Testing Times: Understanding the Impact of Climatic Conditions on EV Charging Times

Charging times are a major talking point around electric vehicles, but to fully understand charging performance you need to look at a wide range of climatic conditions.

June 1, 2025

The climatic chamber at HORIBA MIRA where temperatures can be regulated between 40 °C and +55 °C. (Image: HORIBA MIRA)

Range anxiety is perhaps the single biggest misnomer in electric vehicle technology. With a growing number of EVs now delivering 300 miles or more of real-world range, how many of us can truly claim to exceed that in a typical day?

In reality, it’s the prospect of finding and using a charger while you’re away from home that’s the least appealing part of EV ownership. The interminable wait spent drinking service station coffee while petrol and diesel cars hover briefly at the pumps can be a source of real frustration for EV motorists.

Monitoring the control panel of the climatic chamber. (Image: HORIBA MIRA)

Not surprisingly, charging times have become a hot topic among automotive OEMs and consumers. Premium cars, in particular, are increasingly defined by their technology. A slick charging experience is one of the ways that premium manufacturers can distance their high-value luxury offerings from more mundane machinery. Faster charging can mean serious bragging rights among EV enthusiasts.

But, just as with range figures, there’s a growing awareness among consumers that a vehicle’s real-world charging performance doesn’t always match up to the manufacturer’s claims. In particular, temperature can have a huge impact on charging times.

As an example, one premium EV that we tested at HORIBA MIRA took 29 minutes to go from 10 to 80 percent SoC at a pleasantly warm 25 °C, drawing 107 kW from the charger at its peak. The same car tested at -30 °C — an entirely realistic overnight temperature for parts of Scandinavia and North America — took 52 minutes and drew just 50 kW.

At the other end of the scale, charging times at +40 °C ranged from 40 to 43 minutes, depending on factors such as whether or not the air conditioning was activated inside the cabin.

A stock shot of a typical solar farm. (Image: HORIBA MIRA)

To a certain extent, this is an unavoidable consequence of physics. The electrochemical reactions inside a cell speed up at high temperatures, which can lead to faster degradation of the active materials. In the worst-case scenario, this degradation causes the internal resistance of an overheating battery to rise rapidly, setting off a chain reaction that may result in thermal runaway. To eliminate these risks and to ensure the health of the battery, the BMS system will often limit the power that the battery can draw in hot weather.

Cold temperatures present another set of problems. Here, the internal resistance increases due to the reactions slowing down, which makes it harder for the battery to absorb and store energy. Again, the BMS may limit C-rates at low temperatures for the sake of battery protection.

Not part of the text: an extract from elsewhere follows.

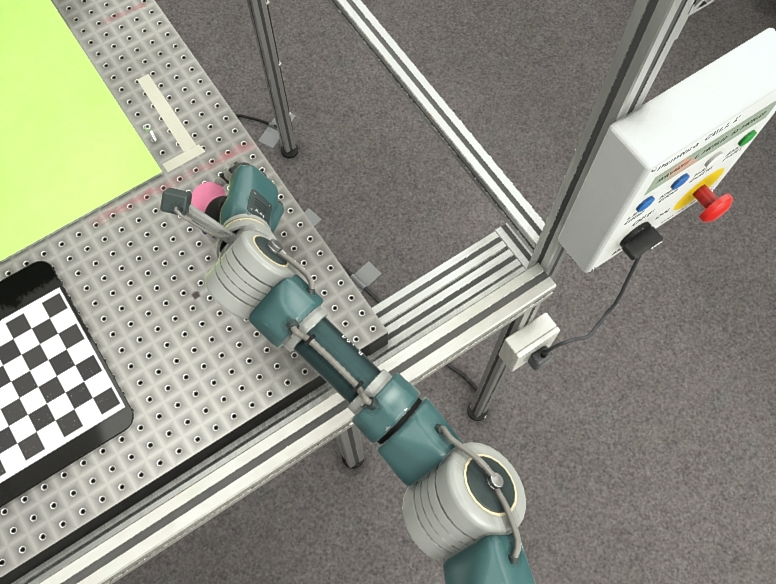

And in both cases, modern EV batteries often use heating and cooling systems, which draw additional energy once the battery strays out of its ideal temperature range.

Harnessing Physics

BEV on high-power charger in cold conditions — data illustrating control strategy to warm battery initially and derate the charge power at higher SOC. (Image: HORIBA MIRA)

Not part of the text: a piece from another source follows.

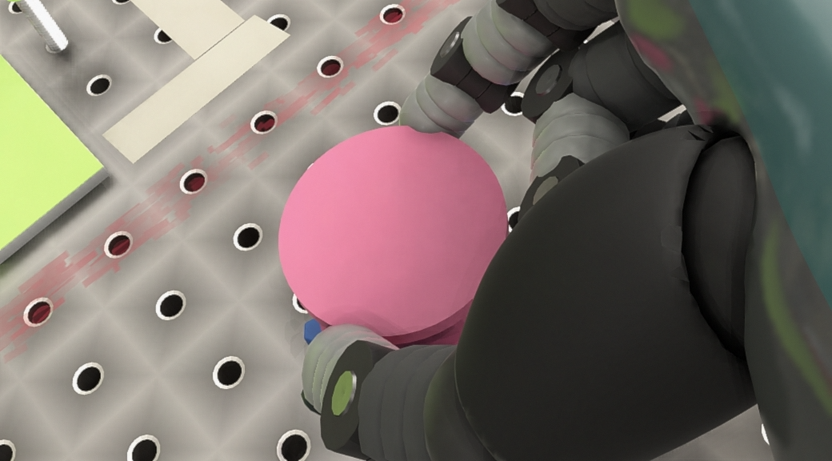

While the manufacturers can’t change physics, they can use it to their advantage. Factors such as cell chemistry, BMS strategy, and the design of the heating and cooling systems can all have a significant impact on charging performance as the temperatures fluctuate. And that means that one vehicle may charge appreciably faster than another, even with the same nominal charging capability.

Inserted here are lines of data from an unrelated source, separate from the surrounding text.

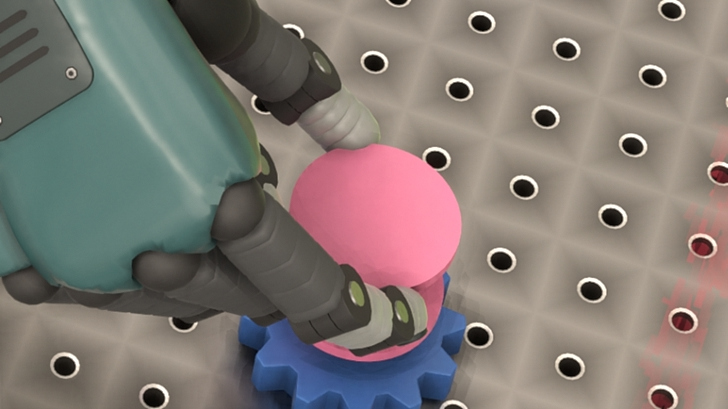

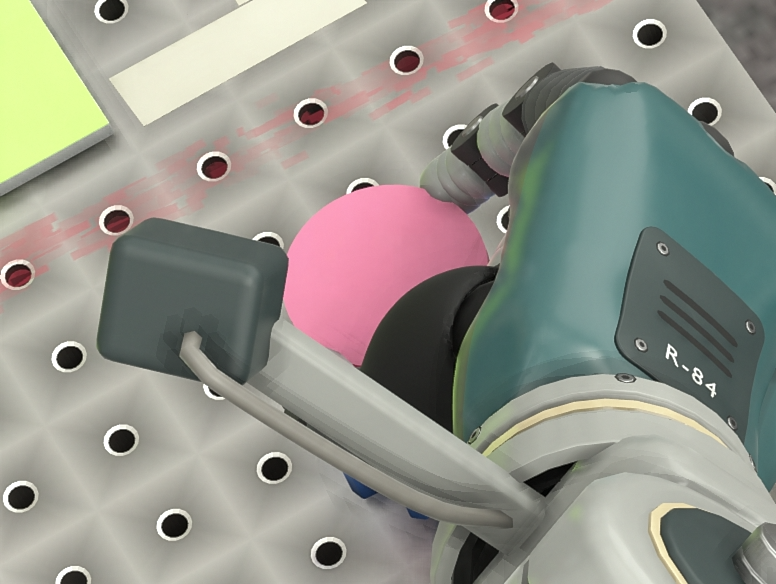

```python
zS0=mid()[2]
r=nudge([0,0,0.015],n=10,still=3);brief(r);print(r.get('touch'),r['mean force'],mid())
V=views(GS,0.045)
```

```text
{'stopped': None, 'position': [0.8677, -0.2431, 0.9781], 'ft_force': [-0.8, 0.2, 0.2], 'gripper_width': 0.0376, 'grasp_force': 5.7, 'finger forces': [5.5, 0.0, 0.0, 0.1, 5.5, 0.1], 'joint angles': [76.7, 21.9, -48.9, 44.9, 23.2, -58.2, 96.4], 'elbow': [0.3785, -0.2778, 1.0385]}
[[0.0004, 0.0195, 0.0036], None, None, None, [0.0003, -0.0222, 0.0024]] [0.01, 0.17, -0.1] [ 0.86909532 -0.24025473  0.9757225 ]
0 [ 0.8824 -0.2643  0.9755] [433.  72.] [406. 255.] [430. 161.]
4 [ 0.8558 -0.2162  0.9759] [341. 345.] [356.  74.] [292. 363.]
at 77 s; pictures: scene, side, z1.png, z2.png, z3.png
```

Benchmarking these differences in performance against competitor vehicles is becoming an important tool for EV manufacturers, while deeper analysis can shed light on the design and calibration decisions used to achieve them.

To support this testing, and as part of the service provided to OEMs by HORIBA MIRA’s Vehicle Propulsion and Net Zero Solutions capability group, the company has combined a state-of-the-art 400 kW charger with a climatic wind tunnel, allowing manufacturers and other stakeholders to investigate charging performance over a wide range of temperatures and environmental conditions.

Crucially, unlike a lot of other test facilities, or indeed real-world testing in hot or cold locations, the charger is located outside of the test cell. This allows it to be maintained at a constant temperature, which eliminates any thermal effects on the charger itself. Operating at up to 800V, the Kempower charger is able to supply a sustained current of up to 500 amps, which is fed into the test cell via a liquid-cooled cable.

The facility has its own substation, which supplies the wind tunnel, the charger and the environmental control system. Inside the test cell and soak chamber, the temperature can be regulated between -40 °C and +55 °C. Humidity, which plays a key role in heating and cooling efficiency, can be set between 5 percent and 95 percent relative humidity. A full spectrum solar array provides up to 1200W/m² (getting the cabin closer to 75 °C -80 °C). And an underbody ’hot road’ can add an additional 30 °C to the undertray.

A rolling road dynamometer allows the car to be ’driven’ inside this controlled environment, opening up a range of different test scenarios. It’s possible, for instance, to simulate a worst-case scenario where the car is driven at high speed across the desert immediately before being plugged into the charger at an ambient temperature of +45 °C.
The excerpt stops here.